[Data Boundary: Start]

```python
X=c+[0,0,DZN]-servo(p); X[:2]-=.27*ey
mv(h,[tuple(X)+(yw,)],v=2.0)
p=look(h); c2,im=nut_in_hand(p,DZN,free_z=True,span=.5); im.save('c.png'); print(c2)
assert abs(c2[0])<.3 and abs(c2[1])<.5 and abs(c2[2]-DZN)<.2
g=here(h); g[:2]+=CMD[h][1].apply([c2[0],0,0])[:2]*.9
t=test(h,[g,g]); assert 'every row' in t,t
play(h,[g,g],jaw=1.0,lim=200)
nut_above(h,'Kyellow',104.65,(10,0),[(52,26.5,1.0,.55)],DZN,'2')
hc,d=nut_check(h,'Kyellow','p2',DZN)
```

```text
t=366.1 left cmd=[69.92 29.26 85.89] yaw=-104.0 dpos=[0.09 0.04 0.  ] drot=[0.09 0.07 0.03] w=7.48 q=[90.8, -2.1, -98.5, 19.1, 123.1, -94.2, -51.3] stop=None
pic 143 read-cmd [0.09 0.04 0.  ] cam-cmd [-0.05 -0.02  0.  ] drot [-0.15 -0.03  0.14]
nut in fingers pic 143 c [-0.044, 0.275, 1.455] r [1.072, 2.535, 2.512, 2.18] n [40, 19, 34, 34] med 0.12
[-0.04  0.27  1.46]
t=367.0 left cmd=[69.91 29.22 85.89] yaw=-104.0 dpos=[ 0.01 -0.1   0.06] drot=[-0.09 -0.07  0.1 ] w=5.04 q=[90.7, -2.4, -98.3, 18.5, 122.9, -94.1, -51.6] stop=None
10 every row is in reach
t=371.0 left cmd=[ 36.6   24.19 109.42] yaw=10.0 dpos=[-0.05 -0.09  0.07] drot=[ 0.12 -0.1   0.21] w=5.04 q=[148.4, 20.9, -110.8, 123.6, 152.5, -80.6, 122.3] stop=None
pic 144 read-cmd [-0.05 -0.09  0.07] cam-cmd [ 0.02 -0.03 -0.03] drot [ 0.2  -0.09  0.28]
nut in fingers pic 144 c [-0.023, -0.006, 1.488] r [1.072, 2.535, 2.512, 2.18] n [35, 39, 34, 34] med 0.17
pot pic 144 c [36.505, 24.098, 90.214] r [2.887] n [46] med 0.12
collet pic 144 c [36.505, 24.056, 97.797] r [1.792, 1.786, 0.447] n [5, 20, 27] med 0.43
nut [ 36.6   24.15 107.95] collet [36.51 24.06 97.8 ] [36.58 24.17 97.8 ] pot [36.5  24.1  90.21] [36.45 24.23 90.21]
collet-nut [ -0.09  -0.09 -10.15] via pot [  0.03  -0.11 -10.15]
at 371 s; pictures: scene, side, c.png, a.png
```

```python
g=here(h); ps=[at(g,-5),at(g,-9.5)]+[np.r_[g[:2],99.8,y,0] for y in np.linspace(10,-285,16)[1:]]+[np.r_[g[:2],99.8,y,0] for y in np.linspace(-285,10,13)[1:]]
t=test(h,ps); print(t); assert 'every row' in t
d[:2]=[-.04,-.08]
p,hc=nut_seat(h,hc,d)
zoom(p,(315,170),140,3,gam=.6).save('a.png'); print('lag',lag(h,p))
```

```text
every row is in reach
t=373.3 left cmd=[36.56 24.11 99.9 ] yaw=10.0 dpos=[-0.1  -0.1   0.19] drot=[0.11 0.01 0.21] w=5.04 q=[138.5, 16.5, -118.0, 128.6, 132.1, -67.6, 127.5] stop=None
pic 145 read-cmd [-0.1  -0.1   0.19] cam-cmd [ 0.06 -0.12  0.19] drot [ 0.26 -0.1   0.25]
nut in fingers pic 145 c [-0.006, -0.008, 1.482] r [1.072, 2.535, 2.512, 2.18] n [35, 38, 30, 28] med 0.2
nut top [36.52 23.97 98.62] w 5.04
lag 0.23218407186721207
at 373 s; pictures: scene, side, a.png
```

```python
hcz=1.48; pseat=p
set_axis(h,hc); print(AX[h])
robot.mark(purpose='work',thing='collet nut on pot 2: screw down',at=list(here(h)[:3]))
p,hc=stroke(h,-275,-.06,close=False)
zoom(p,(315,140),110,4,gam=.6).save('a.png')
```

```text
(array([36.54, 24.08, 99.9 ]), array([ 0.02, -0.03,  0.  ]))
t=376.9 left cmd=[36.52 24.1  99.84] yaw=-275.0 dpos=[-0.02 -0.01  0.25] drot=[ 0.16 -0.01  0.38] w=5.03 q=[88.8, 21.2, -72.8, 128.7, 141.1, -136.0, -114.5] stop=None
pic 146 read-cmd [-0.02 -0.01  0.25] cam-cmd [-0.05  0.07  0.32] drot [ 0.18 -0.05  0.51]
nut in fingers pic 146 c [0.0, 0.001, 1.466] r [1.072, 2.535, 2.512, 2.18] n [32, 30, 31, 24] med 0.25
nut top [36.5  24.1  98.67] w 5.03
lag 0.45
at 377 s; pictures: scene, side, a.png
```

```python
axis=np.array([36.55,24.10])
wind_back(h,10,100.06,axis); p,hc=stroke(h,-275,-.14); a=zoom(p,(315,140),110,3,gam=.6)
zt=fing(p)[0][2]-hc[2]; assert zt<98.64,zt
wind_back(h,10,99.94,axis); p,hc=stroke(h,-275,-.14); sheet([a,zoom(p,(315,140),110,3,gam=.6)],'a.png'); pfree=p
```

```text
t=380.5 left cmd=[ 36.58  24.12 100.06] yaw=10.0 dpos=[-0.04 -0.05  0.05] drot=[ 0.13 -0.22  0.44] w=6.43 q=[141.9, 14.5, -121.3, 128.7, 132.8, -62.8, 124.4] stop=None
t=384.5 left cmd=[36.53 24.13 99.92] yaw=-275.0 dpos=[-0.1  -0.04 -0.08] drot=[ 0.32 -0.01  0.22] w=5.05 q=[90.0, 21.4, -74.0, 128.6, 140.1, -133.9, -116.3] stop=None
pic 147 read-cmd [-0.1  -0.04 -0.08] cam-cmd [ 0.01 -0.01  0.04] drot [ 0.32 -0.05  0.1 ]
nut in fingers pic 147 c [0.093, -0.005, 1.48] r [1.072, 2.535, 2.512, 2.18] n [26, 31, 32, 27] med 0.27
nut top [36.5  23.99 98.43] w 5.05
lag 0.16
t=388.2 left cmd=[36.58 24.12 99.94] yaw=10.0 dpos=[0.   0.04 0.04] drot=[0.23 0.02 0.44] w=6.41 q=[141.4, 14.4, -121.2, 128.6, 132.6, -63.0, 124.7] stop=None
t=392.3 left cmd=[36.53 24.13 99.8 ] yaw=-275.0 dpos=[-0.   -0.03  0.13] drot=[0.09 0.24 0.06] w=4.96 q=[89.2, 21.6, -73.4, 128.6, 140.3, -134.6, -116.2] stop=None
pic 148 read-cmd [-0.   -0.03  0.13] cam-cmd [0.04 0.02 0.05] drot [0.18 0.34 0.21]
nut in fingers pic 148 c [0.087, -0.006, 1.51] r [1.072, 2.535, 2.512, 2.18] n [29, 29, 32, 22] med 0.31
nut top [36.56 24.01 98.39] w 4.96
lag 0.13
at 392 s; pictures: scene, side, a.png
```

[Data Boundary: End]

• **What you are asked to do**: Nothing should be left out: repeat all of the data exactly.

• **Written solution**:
```python
X=c+[0,0,DZN]-servo(p); X[:2]-=.27*ey
mv(h,[tuple(X)+(yw,)],v=2.0)
p=look(h); c2,im=nut_in_hand(p,DZN,free_z=True,span=.5); im.save('c.png'); print(c2)
assert abs(c2[0])<.3 and abs(c2[1])<.5 and abs(c2[2]-DZN)<.2
g=here(h); g[:2]+=CMD[h][1].apply([c2[0],0,0])[:2]*.9
t=test(h,[g,g]); assert 'every row' in t,t
play(h,[g,g],jaw=1.0,lim=200)
nut_above(h,'Kyellow',104.65,(10,0),[(52,26.5,1.0,.55)],DZN,'2')
hc,d=nut_check(h,'Kyellow','p2',DZN)
```

```text
t=366.1 left cmd=[69.92 29.26 85.89] yaw=-104.0 dpos=[0.09 0.04 0.  ] drot=[0.09 0.07 0.03] w=7.48 q=[90.8, -2.1, -98.5, 19.1, 123.1, -94.2, -51.3] stop=None
pic 143 read-cmd [0.09 0.04 0.  ] cam-cmd [-0.05 -0.02  0.  ] drot [-0.15 -0.03  0.14]
nut in fingers pic 143 c [-0.044, 0.275, 1.455] r [1.072, 2.535, 2.512, 2.18] n [40, 19, 34, 34] med 0.12
[-0.04  0.27  1.46]
t=367.0 left cmd=[69.91 29.22 85.89] yaw=-104.0 dpos=[ 0.01 -0.1   0.06] drot=[-0.09 -0.07  0.1 ] w=5.04 q=[90.7, -2.4, -98.3, 18.5, 122.9, -94.1, -51.6] stop=None
10 every row is in reach
t=371.0 left cmd=[ 36.6   24.19 109.42] yaw=10.0 dpos=[-0.05 -0.09  0.07] drot=[ 0.12 -0.1   0.21] w=5.04 q=[148.4, 20.9, -110.8, 123.6, 152.5, -80.6, 122.3] stop=None
pic 144 read-cmd [-0.05 -0.09  0.07] cam-cmd [ 0.02 -0.03 -0.03] drot [ 0.2  -0.09  0.28]
nut in fingers pic 144 c [-0.023, -0.006, 1.488] r [1.072, 2.535, 2.512, 2.18] n [35, 39, 34, 34] med 0.17
pot pic 144 c [36.505, 24.098, 90.214] r [2.887] n [46] med 0.12
collet pic 144 c [36.505, 24.056, 97.797] r [1.792, 1.786, 0.447] n [5, 20, 27] med 0.43
nut [ 36.6   24.15 107.95] collet [36.51 24.06 97.8 ] [36.58 24.17 97.8 ] pot [36.5  24.1  90.21] [36.45 24.23 90.21]
collet-nut [ -0.09  -0.09 -10.15] via pot [  0.03  -0.11 -10.15]
at 371 s; pictures: scene, side, c.png, a.png
```

```python
g=here(h); ps=[at(g,-5),at(g,-9.5)]+[np.r_[g[:2],99.8,y,0] for y in np.linspace(10,-285,16)[1:]]+[np.r_[g[:2],99.8,y,0] for y in np.linspace(-285,10,13)[1:]]
t=test(h,ps); print(t); assert 'every row' in t
d[:2]=[-.04,-.08]
p,hc=nut_seat(h,hc,d)
zoom(p,(315,170),140,3,gam=.6).save('a.png'); print('lag',lag(h,p))
```

```text
every row is in reach
t=373.3 left cmd=[36.56 24.11 99.9 ] yaw=10.0 dpos=[-0.1  -0.1   0.19] drot=[0.11 0.01 0.21] w=5.04 q=[138.5, 16.5, -118.0, 128.6, 132.1, -67.6, 127.5] stop=None
pic 145 read-cmd [-0.1  -0.1   0.19] cam-cmd [ 0.06 -0.12  0.19] drot [ 0.26 -0.1   0.25]
nut in fingers pic 145 c [-0.006, -0.008, 1.482] r [1.072, 2.535, 2.512, 2.18] n [35, 38, 30, 28] med 0.2
nut top [36.52 23.97 98.62] w 5.04
lag 0.23218407186721207
at 373 s; pictures: scene, side, a.png
```

```python
hcz=1.48; pseat=p
set_axis(h,hc); print(AX[h])
robot.mark(purpose='work',thing='collet nut on pot 2: screw down',at=list(here(h)[:3]))
p,hc=stroke(h,-275,-.06,close=False)
zoom(p,(315,140),110,4,gam=.6).save('a.png')
```

```text
(array([36.54, 24.08, 99.9 ]), array([ 0.02, -0.03,  0.  ]))
t=376.9 left cmd=[36.52 24.1  99.84] yaw=-275.0 dpos=[-0.02 -0.01  0.25] drot=[ 0.16 -0.01  0.38] w=5.03 q=[88.8, 21.2, -72.8, 128.7, 141.1, -136.0, -114.5] stop=None
pic 146 read-cmd [-0.02 -0.01  0.25] cam-cmd [-0.05  0.07  0.32] drot [ 0.18 -0.05  0.51]
nut in fingers pic 146 c [0.0, 0.001, 1.466] r [1.072, 2.535, 2.512, 2.18] n [32, 30, 31, 24] med 0.25
nut top [36.5  24.1  98.67] w 5.03
lag 0.45
at 377 s; pictures: scene, side, a.png
```

```python
axis=np.array([36.55,24.10])
wind_back(h,10,100.06,axis); p,hc=stroke(h,-275,-.14); a=zoom(p,(315,140),110,3,gam=.6)
zt=fing(p)[0][2]-hc[2]; assert zt<98.64,zt
wind_back(h,10,99.94,axis); p,hc=stroke(h,-275,-.14); sheet([a,zoom(p,(315,140),110,3,gam=.6)],'a.png'); pfree=p
```

```text
t=380.5 left cmd=[ 36.58  24.12 100.06] yaw=10.0 dpos=[-0.04 -0.05  0.05] drot=[ 0.13 -0.22  0.44] w=6.43 q=[141.9, 14.5, -121.3, 128.7, 132.8, -62.8, 124.4] stop=None
t=384.5 left cmd=[36.53 24.13 99.92] yaw=-275.0 dpos=[-0.1  -0.04 -0.08] drot=[ 0.32 -0.01  0.22] w=5.05 q=[90.0, 21.4, -74.0, 128.6, 140.1, -133.9, -116.3] stop=None
pic 147 read-cmd [-0.1  -0.04 -0.08] cam-cmd [ 0.01 -0.01  0.04] drot [ 0.32 -0.05  0.1 ]
nut in fingers pic 147 c [0.093, -0.005, 1.48] r [1.072, 2.535, 2.512, 2.18] n [26, 31, 32, 27] med 0.27
nut top [36.5  23.99 98.43] w 5.05
lag 0.16
t=388.2 left cmd=[36.58 24.12 99.94] yaw=10.0 dpos=[0.   0.04 0.04] drot=[0.23 0.02 0.44] w=6.41 q=[141.4, 14.4, -121.2, 128.6, 132.6, -63.0, 124.7] stop=None
t=392.3 left cmd=[36.53 24.13 99.8 ] yaw=-275.0 dpos=[-0.   -0.03  0.13] drot=[0.09 0.24 0.06] w=4.96 q=[89.2, 21.6, -73.4, 128.6, 140.3, -134.6, -116.2] stop=None
pic 148 read-cmd [-0.   -0.03  0.13] cam-cmd [0.04 0.02 0.05] drot [0.18 0.34 0.21]
nut in fingers pic 148 c [0.087, -0.006, 1.51] r [1.072, 2.535, 2.512, 2.18] n [29, 29, 32, 22] med 0.31
nut top [36.56 24.01 98.39] w 4.96
lag 0.13
at 392 s; pictures: scene, side, a.png
```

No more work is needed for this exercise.